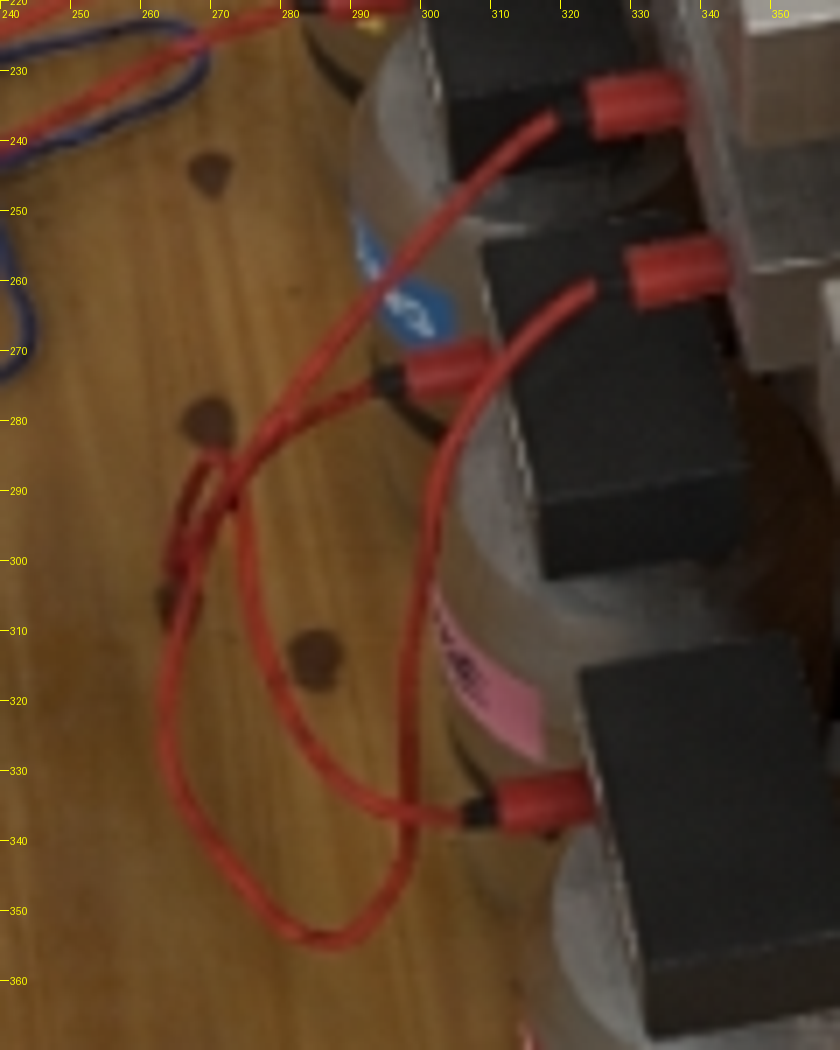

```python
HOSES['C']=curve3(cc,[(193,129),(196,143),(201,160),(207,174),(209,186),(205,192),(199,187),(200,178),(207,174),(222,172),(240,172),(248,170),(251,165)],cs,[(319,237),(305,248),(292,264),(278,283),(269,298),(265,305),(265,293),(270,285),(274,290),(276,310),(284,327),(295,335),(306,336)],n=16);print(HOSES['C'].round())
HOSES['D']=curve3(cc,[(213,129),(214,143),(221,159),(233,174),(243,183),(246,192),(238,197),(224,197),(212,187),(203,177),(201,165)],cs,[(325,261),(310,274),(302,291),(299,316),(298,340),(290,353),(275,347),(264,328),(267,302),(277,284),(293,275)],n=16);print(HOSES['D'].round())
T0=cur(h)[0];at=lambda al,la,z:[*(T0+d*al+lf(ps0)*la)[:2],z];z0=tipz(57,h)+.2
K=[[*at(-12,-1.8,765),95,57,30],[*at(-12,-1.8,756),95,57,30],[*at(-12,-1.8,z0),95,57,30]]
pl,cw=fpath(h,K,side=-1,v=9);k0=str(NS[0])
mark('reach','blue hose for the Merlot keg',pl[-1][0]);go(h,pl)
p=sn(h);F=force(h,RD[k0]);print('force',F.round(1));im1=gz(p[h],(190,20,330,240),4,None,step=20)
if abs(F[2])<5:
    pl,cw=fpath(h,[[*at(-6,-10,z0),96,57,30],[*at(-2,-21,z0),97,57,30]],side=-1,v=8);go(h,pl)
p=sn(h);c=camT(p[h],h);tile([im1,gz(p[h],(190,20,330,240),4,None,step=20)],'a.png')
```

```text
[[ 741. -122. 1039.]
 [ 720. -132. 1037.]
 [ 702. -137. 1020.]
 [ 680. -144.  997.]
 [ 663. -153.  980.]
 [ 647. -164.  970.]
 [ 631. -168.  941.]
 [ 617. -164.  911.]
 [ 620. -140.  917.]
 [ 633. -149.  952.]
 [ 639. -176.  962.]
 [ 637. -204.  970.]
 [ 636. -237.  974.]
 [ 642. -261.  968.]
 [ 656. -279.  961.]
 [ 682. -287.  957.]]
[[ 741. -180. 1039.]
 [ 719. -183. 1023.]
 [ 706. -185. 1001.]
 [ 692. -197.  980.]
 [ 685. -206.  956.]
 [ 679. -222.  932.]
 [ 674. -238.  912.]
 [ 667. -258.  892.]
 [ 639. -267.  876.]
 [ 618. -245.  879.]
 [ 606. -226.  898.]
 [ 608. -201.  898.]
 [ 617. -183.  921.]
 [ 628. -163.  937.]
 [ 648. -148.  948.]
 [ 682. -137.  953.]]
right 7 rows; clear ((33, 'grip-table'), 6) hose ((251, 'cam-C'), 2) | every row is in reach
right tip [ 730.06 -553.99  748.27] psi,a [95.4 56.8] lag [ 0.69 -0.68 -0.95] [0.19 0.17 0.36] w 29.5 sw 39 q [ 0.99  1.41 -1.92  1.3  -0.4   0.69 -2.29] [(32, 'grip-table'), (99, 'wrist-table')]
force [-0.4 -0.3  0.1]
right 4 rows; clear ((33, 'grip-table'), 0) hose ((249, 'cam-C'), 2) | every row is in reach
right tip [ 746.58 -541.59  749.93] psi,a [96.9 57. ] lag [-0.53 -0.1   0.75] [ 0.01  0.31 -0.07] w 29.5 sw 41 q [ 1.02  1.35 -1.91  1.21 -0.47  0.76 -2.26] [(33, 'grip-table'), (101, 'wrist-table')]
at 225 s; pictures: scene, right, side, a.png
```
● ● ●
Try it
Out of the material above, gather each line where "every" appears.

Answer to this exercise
right 7 rows; clear ((33, 'grip-table'), 6) hose ((251, 'cam-C'), 2) | every row is in reach
right 4 rows; clear ((33, 'grip-table'), 0) hose ((249, 'cam-C'), 2) | every row is in reach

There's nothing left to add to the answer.